What is an Industrial Designer?

An industrial designer develops the concepts for manufactured products, such as cars, home appliances, electronics, and toys. By combining art, business, and engineering, they make products that people use every day.

What does an Industrial Designer do?

Industrial designers imagine how consumers might use a product and test different designs with consumers to see how each design looks and works. They generally focus on a particular product category.

For example, some design medical equipment, while others work on consumer electronics products, such as computers or smart phones. Yet other designers develop ideas for new bicycles, furniture, housewares, or automobiles.

An industrial designer sketching out a new design concept for an automobile on his computer.

Industrial designers often work with engineers, production experts, and marketing specialists to find out if their designs are feasible and to apply their colleagues’ professional expertise to their designs. For example, industrial designers may work with marketing specialists to develop plans to market new product designs to consumers.
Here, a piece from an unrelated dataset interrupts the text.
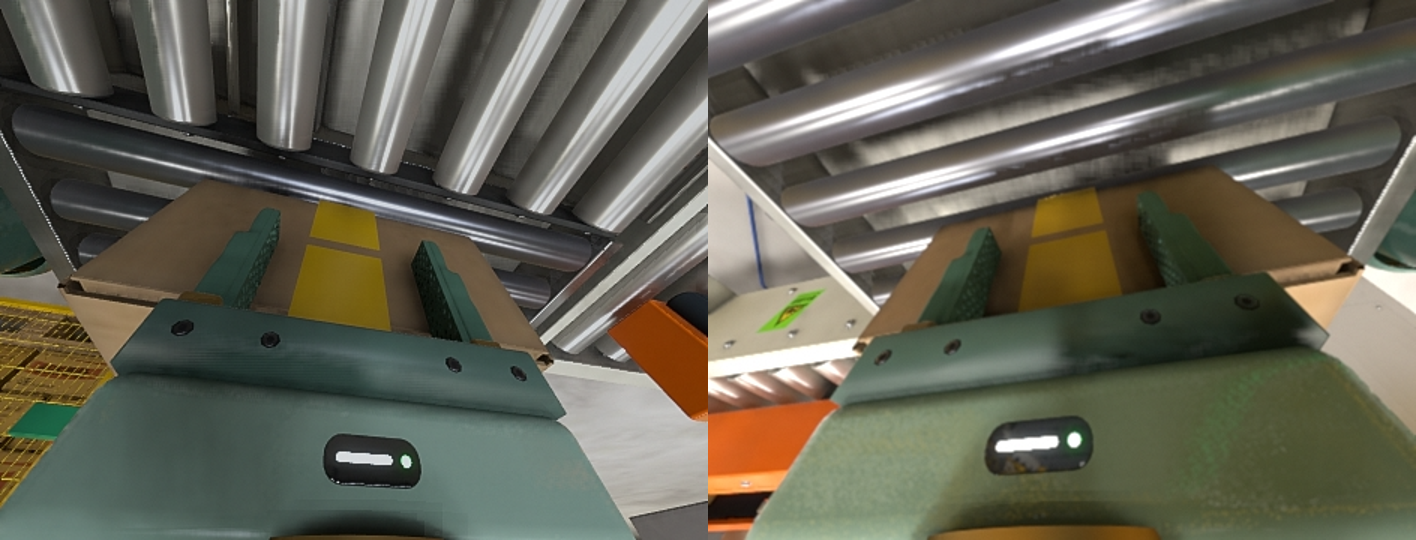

Computers are a major tool for industrial designers. They use computer-aided design software (CAD) to sketch ideas because computers make it easy to make changes and show alternatives. If they work for manufacturers, they may also use computer-aided industrial design software (CAID) to create specific machine-readable instructions that tell other machines exactly how to build the product.

An industrial designer will typically do the following:

  • Research who will use the product and the various ways it might be used
  • Sketch out ideas or create blueprints
  • Use computer software to develop virtual models of different designs
  • Examine materials and production costs to determine manufacturing requirements
  • Work with other specialists to evaluate whether their design concepts will fill the need at a reasonable cost
  • Evaluate product safety, appearance, and function to determine if a design is practical
  • Present designs and demonstrate prototypes to clients for approval

Are you suited to be an industrial designer?

Industrial designers have distinct personalities. They tend to be artistic individuals, which means they’re creative, intuitive, sensitive, articulate, and expressive. They are unstructured, original, nonconforming, and innovative. Some of them are also enterprising, meaning they’re adventurous, ambitious, assertive, extroverted, energetic, enthusiastic, confident, and optimistic.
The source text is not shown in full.